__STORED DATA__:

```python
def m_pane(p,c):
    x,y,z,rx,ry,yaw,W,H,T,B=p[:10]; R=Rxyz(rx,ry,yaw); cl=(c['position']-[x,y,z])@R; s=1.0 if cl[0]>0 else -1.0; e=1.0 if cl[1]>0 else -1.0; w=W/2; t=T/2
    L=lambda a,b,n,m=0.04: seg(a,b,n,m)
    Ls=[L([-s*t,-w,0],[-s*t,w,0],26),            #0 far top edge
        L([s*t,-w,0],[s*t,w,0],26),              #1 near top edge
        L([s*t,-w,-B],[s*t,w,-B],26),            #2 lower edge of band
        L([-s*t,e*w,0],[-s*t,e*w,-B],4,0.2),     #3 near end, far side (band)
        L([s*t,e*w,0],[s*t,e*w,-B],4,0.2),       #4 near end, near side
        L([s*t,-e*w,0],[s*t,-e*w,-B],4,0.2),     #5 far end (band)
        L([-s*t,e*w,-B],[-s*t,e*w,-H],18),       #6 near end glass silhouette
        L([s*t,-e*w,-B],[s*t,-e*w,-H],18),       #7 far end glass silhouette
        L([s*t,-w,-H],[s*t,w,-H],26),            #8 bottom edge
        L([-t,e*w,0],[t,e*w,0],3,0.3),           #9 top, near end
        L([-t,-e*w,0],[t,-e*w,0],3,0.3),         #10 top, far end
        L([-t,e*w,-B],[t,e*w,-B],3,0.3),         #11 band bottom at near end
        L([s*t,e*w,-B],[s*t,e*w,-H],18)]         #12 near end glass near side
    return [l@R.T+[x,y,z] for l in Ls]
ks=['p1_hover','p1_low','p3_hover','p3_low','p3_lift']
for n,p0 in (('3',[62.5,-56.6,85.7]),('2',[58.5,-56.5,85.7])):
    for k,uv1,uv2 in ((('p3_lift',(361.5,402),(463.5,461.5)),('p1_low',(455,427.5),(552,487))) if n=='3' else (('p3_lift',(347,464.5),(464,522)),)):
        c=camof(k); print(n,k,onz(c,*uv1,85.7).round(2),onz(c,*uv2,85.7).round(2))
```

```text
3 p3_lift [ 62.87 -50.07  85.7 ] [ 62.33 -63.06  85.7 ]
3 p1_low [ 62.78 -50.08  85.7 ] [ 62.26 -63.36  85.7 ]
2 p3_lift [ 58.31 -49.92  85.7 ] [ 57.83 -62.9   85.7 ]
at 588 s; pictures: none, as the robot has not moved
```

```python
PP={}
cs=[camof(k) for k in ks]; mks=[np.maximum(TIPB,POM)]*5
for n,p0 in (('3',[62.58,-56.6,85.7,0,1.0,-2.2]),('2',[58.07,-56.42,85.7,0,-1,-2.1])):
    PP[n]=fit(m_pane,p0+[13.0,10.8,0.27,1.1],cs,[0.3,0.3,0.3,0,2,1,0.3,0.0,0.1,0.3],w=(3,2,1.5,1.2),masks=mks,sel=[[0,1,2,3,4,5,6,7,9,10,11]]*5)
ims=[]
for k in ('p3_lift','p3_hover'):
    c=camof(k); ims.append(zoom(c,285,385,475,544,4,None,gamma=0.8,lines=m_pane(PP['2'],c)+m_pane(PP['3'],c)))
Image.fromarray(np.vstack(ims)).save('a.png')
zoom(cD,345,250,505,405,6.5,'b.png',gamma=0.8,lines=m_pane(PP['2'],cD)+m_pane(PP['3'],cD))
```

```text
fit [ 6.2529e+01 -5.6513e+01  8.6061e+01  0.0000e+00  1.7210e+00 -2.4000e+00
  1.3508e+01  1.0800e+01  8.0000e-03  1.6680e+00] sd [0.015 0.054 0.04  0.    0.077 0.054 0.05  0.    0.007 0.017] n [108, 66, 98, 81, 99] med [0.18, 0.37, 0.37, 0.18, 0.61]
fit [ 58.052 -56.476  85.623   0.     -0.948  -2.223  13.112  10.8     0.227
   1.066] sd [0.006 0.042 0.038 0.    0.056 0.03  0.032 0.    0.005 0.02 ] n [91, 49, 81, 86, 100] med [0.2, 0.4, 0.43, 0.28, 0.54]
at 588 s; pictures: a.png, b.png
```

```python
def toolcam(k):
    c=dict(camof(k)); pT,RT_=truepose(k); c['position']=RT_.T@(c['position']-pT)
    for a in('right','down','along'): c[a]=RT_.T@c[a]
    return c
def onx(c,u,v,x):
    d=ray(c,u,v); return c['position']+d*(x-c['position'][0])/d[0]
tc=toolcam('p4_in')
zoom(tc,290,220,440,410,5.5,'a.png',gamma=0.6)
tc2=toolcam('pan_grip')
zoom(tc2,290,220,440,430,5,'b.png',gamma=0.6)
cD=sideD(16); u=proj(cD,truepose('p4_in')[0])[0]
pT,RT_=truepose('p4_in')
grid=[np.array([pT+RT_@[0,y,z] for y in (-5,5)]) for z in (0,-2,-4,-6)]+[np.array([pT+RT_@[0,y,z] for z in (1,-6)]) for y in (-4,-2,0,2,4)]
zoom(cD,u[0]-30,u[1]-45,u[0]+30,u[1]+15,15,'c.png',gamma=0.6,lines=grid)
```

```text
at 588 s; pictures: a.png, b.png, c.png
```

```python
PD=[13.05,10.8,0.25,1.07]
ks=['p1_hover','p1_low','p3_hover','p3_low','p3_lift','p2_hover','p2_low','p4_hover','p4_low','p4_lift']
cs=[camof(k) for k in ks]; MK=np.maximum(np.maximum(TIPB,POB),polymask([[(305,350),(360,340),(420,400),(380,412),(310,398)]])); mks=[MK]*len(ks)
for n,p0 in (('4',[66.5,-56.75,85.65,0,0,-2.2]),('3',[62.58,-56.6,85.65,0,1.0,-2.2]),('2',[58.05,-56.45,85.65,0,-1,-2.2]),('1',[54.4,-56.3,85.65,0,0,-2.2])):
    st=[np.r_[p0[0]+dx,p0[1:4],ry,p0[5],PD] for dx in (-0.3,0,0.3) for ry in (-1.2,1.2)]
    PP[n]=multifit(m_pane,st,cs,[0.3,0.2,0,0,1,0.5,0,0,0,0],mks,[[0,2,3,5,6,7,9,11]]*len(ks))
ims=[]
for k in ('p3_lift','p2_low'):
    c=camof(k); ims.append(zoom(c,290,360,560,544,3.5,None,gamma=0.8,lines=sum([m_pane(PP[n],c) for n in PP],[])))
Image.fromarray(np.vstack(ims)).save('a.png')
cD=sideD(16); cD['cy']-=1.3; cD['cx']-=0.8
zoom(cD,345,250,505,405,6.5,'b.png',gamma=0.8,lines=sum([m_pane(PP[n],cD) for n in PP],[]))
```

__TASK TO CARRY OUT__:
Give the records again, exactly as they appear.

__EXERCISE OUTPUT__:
```python
def m_pane(p,c):
    x,y,z,rx,ry,yaw,W,H,T,B=p[:10]; R=Rxyz(rx,ry,yaw); cl=(c['position']-[x,y,z])@R; s=1.0 if cl[0]>0 else -1.0; e=1.0 if cl[1]>0 else -1.0; w=W/2; t=T/2
    L=lambda a,b,n,m=0.04: seg(a,b,n,m)
    Ls=[L([-s*t,-w,0],[-s*t,w,0],26),            #0 far top edge
        L([s*t,-w,0],[s*t,w,0],26),              #1 near top edge
        L([s*t,-w,-B],[s*t,w,-B],26),            #2 lower edge of band
        L([-s*t,e*w,0],[-s*t,e*w,-B],4,0.2),     #3 near end, far side (band)
        L([s*t,e*w,0],[s*t,e*w,-B],4,0.2),       #4 near end, near side
        L([s*t,-e*w,0],[s*t,-e*w,-B],4,0.2),     #5 far end (band)
        L([-s*t,e*w,-B],[-s*t,e*w,-H],18),       #6 near end glass silhouette
        L([s*t,-e*w,-B],[s*t,-e*w,-H],18),       #7 far end glass silhouette
        L([s*t,-w,-H],[s*t,w,-H],26),            #8 bottom edge
        L([-t,e*w,0],[t,e*w,0],3,0.3),           #9 top, near end
        L([-t,-e*w,0],[t,-e*w,0],3,0.3),         #10 top, far end
        L([-t,e*w,-B],[t,e*w,-B],3,0.3),         #11 band bottom at near end
        L([s*t,e*w,-B],[s*t,e*w,-H],18)]         #12 near end glass near side
    return [l@R.T+[x,y,z] for l in Ls]
ks=['p1_hover','p1_low','p3_hover','p3_low','p3_lift']
for n,p0 in (('3',[62.5,-56.6,85.7]),('2',[58.5,-56.5,85.7])):
    for k,uv1,uv2 in ((('p3_lift',(361.5,402),(463.5,461.5)),('p1_low',(455,427.5),(552,487))) if n=='3' else (('p3_lift',(347,464.5),(464,522)),)):
        c=camof(k); print(n,k,onz(c,*uv1,85.7).round(2),onz(c,*uv2,85.7).round(2))
```

```text
3 p3_lift [ 62.87 -50.07  85.7 ] [ 62.33 -63.06  85.7 ]
3 p1_low [ 62.78 -50.08  85.7 ] [ 62.26 -63.36  85.7 ]
2 p3_lift [ 58.31 -49.92  85.7 ] [ 57.83 -62.9   85.7 ]
at 588 s; pictures: none, as the robot has not moved
```

```python
PP={}
cs=[camof(k) for k in ks]; mks=[np.maximum(TIPB,POM)]*5
for n,p0 in (('3',[62.58,-56.6,85.7,0,1.0,-2.2]),('2',[58.07,-56.42,85.7,0,-1,-2.1])):
    PP[n]=fit(m_pane,p0+[13.0,10.8,0.27,1.1],cs,[0.3,0.3,0.3,0,2,1,0.3,0.0,0.1,0.3],w=(3,2,1.5,1.2),masks=mks,sel=[[0,1,2,3,4,5,6,7,9,10,11]]*5)
ims=[]
for k in ('p3_lift','p3_hover'):
    c=camof(k); ims.append(zoom(c,285,385,475,544,4,None,gamma=0.8,lines=m_pane(PP['2'],c)+m_pane(PP['3'],c)))
Image.fromarray(np.vstack(ims)).save('a.png')
zoom(cD,345,250,505,405,6.5,'b.png',gamma=0.8,lines=m_pane(PP['2'],cD)+m_pane(PP['3'],cD))
```

```text
fit [ 6.2529e+01 -5.6513e+01  8.6061e+01  0.0000e+00  1.7210e+00 -2.4000e+00
  1.3508e+01  1.0800e+01  8.0000e-03  1.6680e+00] sd [0.015 0.054 0.04  0.    0.077 0.054 0.05  0.    0.007 0.017] n [108, 66, 98, 81, 99] med [0.18, 0.37, 0.37, 0.18, 0.61]
fit [ 58.052 -56.476  85.623   0.     -0.948  -2.223  13.112  10.8     0.227
   1.066] sd [0.006 0.042 0.038 0.    0.056 0.03  0.032 0.    0.005 0.02 ] n [91, 49, 81, 86, 100] med [0.2, 0.4, 0.43, 0.28, 0.54]
at 588 s; pictures: a.png, b.png
```

```python
def toolcam(k):
    c=dict(camof(k)); pT,RT_=truepose(k); c['position']=RT_.T@(c['position']-pT)
    for a in('right','down','along'): c[a]=RT_.T@c[a]
    return c
def onx(c,u,v,x):
    d=ray(c,u,v); return c['position']+d*(x-c['position'][0])/d[0]
tc=toolcam('p4_in')
zoom(tc,290,220,440,410,5.5,'a.png',gamma=0.6)
tc2=toolcam('pan_grip')
zoom(tc2,290,220,440,430,5,'b.png',gamma=0.6)
cD=sideD(16); u=proj(cD,truepose('p4_in')[0])[0]
pT,RT_=truepose('p4_in')
grid=[np.array([pT+RT_@[0,y,z] for y in (-5,5)]) for z in (0,-2,-4,-6)]+[np.array([pT+RT_@[0,y,z] for z in (1,-6)]) for y in (-4,-2,0,2,4)]
zoom(cD,u[0]-30,u[1]-45,u[0]+30,u[1]+15,15,'c.png',gamma=0.6,lines=grid)
```

```text
at 588 s; pictures: a.png, b.png, c.png
```

```python
PD=[13.05,10.8,0.25,1.07]
ks=['p1_hover','p1_low','p3_hover','p3_low','p3_lift','p2_hover','p2_low','p4_hover','p4_low','p4_lift']
cs=[camof(k) for k in ks]; MK=np.maximum(np.maximum(TIPB,POB),polymask([[(305,350),(360,340),(420,400),(380,412),(310,398)]])); mks=[MK]*len(ks)
for n,p0 in (('4',[66.5,-56.75,85.65,0,0,-2.2]),('3',[62.58,-56.6,85.65,0,1.0,-2.2]),('2',[58.05,-56.45,85.65,0,-1,-2.2]),('1',[54.4,-56.3,85.65,0,0,-2.2])):
    st=[np.r_[p0[0]+dx,p0[1:4],ry,p0[5],PD] for dx in (-0.3,0,0.3) for ry in (-1.2,1.2)]
    PP[n]=multifit(m_pane,st,cs,[0.3,0.2,0,0,1,0.5,0,0,0,0],mks,[[0,2,3,5,6,7,9,11]]*len(ks))
ims=[]
for k in ('p3_lift','p2_low'):
    c=camof(k); ims.append(zoom(c,290,360,560,544,3.5,None,gamma=0.8,lines=sum([m_pane(PP[n],c) for n in PP],[])))
Image.fromarray(np.vstack(ims)).save('a.png')
cD=sideD(16); cD['cy']-=1.3; cD['cx']-=0.8
zoom(cD,345,250,505,405,6.5,'b.png',gamma=0.8,lines=sum([m_pane(PP[n],cD) for n in PP],[]))
```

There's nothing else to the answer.